La storia del bollo auto in Italia per le flotte
Guardando al passato, il sistema del bollo è sempre stato percepito dalle aziende con flotte numerose come una fonte di complessità amministrativa più che di costo in sé: scadenze diverse da Regione a Regione, rate frazionate da monitorare, rimborsi da richiedere in caso di versamento all’ente sbagliato.
La riforma approvata quest’estate interviene proprio su questi punti. Da un lato conferma che dal 2026 il gettito è destinato esclusivamente alla Regione di residenza del proprietario del veicolo, con controlli digitali più stretti tra dati di circolazione e posizione fiscale; dall’altro introduce, a partire dal 2027, un cambiamento che riguarda in modo diretto il noleggio senza conducente a lungo termine, la formula più diffusa nella gestione delle flotte aziendali.
La novità per il 2027 e il 2028
Dal 1° gennaio 2027 i contratti di noleggio a lungo termine dovranno essere annotati anche al PRA, e il criterio per stabilire quale Regione ha diritto al bollo non sarà più la sede legale della società di noleggio, bensì il luogo in cui si svolge l’attività prevalente del veicolo. È un cambio di impostazione che può avere effetti concreti sulla ripartizione territoriale del tributo per le flotte distribuite su più sedi.
Le novità più strutturali, però, sono rinviate al 1° gennaio 2028. Da quella data le auto di nuova immatricolazione avranno una scadenza personalizzata, legata al mese di immatricolazione anziché a un calendario uniforme, e il bollo dovrà essere versato entro l’ultimo giorno del mese successivo a quello di immatricolazione, con la stessa data che si ripete fissa negli anni seguenti.
Calendario differenziato per il bollo auto
Sempre dal 2028 verrà meno la possibilità di considerare il fermo amministrativo come causa di esenzione: il tributo sarà dovuto comunque, anche per i veicoli fermi. Per una flotta aziendale questo significa che il calendario delle scadenze non sarà più unico e prevedibile come oggi, ma distribuito lungo tutto l’anno in base alle date di immatricolazione dei singoli mezzi, con la necessità di sistemi di monitoraggio puntuali per evitare sanzioni, che crescono progressivamente con il ritardo nel pagamento. Resta invece invariato il superbollo, l’addizionale erariale che si applica ai veicoli di potenza superiore a 185 kW e che continua ad affluire allo Stato e non alle Regioni.

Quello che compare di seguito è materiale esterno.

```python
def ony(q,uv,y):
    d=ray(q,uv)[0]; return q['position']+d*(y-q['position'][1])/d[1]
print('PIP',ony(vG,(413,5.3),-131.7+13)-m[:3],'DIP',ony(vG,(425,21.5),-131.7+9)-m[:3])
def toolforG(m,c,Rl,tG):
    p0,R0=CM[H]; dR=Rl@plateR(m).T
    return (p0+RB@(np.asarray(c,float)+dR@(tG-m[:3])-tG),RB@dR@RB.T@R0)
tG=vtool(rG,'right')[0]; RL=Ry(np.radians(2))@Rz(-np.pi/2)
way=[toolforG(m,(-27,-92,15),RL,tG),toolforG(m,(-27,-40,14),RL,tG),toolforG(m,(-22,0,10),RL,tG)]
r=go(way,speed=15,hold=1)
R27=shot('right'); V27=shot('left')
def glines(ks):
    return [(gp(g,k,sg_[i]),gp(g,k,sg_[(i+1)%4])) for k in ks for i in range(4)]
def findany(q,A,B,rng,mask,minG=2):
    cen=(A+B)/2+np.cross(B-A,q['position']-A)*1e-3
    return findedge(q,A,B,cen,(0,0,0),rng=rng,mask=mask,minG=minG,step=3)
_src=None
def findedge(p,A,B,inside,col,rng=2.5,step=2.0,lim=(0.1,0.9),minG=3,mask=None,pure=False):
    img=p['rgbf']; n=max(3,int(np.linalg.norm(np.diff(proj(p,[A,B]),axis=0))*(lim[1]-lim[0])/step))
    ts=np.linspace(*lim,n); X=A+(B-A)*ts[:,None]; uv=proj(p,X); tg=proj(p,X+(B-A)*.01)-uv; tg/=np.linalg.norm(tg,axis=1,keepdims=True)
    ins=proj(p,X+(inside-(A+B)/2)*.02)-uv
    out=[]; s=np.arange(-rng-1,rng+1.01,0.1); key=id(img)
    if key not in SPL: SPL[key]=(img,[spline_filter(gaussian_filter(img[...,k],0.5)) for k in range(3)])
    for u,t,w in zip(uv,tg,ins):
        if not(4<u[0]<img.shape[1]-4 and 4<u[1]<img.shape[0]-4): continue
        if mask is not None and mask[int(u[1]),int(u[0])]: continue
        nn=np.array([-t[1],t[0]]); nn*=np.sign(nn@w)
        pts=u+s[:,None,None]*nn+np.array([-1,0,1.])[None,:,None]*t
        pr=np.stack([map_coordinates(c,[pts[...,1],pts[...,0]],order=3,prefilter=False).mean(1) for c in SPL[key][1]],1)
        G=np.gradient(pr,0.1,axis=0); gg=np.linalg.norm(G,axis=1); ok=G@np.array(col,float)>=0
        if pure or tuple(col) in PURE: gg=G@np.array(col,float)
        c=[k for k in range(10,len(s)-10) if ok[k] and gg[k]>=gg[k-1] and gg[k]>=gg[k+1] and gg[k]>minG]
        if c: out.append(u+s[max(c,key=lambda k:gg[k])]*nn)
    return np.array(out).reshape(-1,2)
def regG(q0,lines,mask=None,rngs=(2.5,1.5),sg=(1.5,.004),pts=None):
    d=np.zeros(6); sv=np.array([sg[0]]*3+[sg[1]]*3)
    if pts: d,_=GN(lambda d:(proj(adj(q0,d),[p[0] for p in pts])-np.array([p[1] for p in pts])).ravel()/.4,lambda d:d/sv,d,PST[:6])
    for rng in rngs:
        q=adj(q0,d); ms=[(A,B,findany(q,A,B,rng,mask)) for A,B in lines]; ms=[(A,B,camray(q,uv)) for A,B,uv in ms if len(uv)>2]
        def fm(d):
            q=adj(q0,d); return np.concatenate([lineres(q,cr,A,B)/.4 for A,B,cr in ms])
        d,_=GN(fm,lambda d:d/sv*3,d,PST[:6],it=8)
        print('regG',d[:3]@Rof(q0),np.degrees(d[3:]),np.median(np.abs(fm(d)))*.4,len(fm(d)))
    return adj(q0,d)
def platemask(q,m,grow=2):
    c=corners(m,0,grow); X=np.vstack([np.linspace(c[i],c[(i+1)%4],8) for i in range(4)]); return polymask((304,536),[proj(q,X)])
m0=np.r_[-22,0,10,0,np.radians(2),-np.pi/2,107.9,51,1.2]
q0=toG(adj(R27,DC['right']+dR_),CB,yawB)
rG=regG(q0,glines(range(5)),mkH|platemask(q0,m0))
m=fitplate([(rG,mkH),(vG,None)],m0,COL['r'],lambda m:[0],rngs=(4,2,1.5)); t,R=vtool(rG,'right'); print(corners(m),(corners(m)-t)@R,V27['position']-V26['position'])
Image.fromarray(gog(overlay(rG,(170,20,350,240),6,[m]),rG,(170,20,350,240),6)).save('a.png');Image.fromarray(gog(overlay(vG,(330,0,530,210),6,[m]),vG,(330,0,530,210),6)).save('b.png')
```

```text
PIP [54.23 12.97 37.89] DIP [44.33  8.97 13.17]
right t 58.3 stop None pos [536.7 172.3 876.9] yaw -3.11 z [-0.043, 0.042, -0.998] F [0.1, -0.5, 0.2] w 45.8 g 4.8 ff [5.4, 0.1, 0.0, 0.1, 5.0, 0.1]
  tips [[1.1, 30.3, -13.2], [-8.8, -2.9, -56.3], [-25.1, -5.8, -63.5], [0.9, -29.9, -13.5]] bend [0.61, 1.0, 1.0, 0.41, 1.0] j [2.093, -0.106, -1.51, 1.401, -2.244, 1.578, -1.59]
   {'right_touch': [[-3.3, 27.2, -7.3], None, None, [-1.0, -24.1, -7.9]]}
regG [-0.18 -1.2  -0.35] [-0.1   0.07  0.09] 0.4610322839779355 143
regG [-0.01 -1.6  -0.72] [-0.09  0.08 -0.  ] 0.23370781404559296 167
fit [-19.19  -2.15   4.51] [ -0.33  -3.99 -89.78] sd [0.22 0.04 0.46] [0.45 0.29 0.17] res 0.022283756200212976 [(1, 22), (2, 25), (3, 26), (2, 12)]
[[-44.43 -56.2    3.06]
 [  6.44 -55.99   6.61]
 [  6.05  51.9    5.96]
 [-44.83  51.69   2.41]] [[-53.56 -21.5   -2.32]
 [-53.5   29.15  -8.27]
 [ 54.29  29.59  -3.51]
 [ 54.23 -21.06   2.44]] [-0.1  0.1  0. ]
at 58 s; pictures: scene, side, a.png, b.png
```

Esempio pratico per il nuovo bollo auto aziendali
Un esempio aiuta a capire la portata pratica del cambiamento. Un’azienda con una flotta di cinquanta veicoli commerciali, oggi gestisce il bollo con scadenze relativamente concentrate e, fino al 2025, poteva contare sul pagamento frazionato per alleggerire l’impatto di cassa. Dal 2028, se quella stessa azienda rinnova progressivamente il parco auto con nuove immatricolazioni, si troverà a gestire fino a dodici scadenze diverse nell’arco dell’anno, una per ogni mese di immatricolazione dei veicoli acquistati o noleggiati in tempi diversi, ciascuna versata in un’unica soluzione. Per chi si affida al noleggio a lungo termine, inoltre, andrà verificato con il fornitore come cambierà, dal 2027, l’imputazione regionale del tributo in base al luogo di utilizzo prevalente dei mezzi, elemento che nei contratti multi-sede può incidere sulla ripartizione dei costi tra le diverse unità operative.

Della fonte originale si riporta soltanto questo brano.